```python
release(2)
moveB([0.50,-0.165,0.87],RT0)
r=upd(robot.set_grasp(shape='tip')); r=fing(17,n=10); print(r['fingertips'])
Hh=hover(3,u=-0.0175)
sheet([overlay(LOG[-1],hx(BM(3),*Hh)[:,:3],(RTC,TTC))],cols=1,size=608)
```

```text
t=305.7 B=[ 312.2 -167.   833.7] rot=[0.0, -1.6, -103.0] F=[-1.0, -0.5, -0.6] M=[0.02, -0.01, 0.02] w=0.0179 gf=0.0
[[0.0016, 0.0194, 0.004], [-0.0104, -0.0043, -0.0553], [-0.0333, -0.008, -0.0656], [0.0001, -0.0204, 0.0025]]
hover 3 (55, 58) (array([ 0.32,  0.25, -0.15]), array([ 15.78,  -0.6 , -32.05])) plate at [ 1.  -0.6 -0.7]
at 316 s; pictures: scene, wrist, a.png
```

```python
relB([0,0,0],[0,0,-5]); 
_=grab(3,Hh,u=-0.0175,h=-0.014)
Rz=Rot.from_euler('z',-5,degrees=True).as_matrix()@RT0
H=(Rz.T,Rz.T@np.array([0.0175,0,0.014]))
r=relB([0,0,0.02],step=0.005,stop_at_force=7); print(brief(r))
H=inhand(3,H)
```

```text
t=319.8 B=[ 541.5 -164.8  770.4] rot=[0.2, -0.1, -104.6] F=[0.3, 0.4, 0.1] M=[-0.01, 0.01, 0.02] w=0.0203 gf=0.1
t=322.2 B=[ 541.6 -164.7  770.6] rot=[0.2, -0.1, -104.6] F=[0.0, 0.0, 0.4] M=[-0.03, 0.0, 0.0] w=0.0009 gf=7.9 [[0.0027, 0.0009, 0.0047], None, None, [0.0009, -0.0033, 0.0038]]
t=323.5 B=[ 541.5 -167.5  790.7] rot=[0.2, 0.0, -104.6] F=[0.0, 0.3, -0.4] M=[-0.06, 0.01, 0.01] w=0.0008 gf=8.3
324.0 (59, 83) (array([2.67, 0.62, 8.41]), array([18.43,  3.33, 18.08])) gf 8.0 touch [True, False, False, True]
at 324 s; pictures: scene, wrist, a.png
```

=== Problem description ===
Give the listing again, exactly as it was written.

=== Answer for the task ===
```python
release(2)
moveB([0.50,-0.165,0.87],RT0)
r=upd(robot.set_grasp(shape='tip')); r=fing(17,n=10); print(r['fingertips'])
Hh=hover(3,u=-0.0175)
sheet([overlay(LOG[-1],hx(BM(3),*Hh)[:,:3],(RTC,TTC))],cols=1,size=608)
```

```text
t=305.7 B=[ 312.2 -167.   833.7] rot=[0.0, -1.6, -103.0] F=[-1.0, -0.5, -0.6] M=[0.02, -0.01, 0.02] w=0.0179 gf=0.0
[[0.0016, 0.0194, 0.004], [-0.0104, -0.0043, -0.0553], [-0.0333, -0.008, -0.0656], [0.0001, -0.0204, 0.0025]]
hover 3 (55, 58) (array([ 0.32,  0.25, -0.15]), array([ 15.78,  -0.6 , -32.05])) plate at [ 1.  -0.6 -0.7]
at 316 s; pictures: scene, wrist, a.png
```

```python
relB([0,0,0],[0,0,-5]); 
_=grab(3,Hh,u=-0.0175,h=-0.014)
Rz=Rot.from_euler('z',-5,degrees=True).as_matrix()@RT0
H=(Rz.T,Rz.T@np.array([0.0175,0,0.014]))
r=relB([0,0,0.02],step=0.005,stop_at_force=7); print(brief(r))
H=inhand(3,H)
```

```text
t=319.8 B=[ 541.5 -164.8  770.4] rot=[0.2, -0.1, -104.6] F=[0.3, 0.4, 0.1] M=[-0.01, 0.01, 0.02] w=0.0203 gf=0.1
t=322.2 B=[ 541.6 -164.7  770.6] rot=[0.2, -0.1, -104.6] F=[0.0, 0.0, 0.4] M=[-0.03, 0.0, 0.0] w=0.0009 gf=7.9 [[0.0027, 0.0009, 0.0047], None, None, [0.0009, -0.0033, 0.0038]]
t=323.5 B=[ 541.5 -167.5  790.7] rot=[0.2, 0.0, -104.6] F=[0.0, 0.3, -0.4] M=[-0.06, 0.01, 0.01] w=0.0008 gf=8.3
324.0 (59, 83) (array([2.67, 0.62, 8.41]), array([18.43,  3.33, 18.08])) gf 8.0 touch [True, False, False, True]
at 324 s; pictures: scene, wrist, a.png
```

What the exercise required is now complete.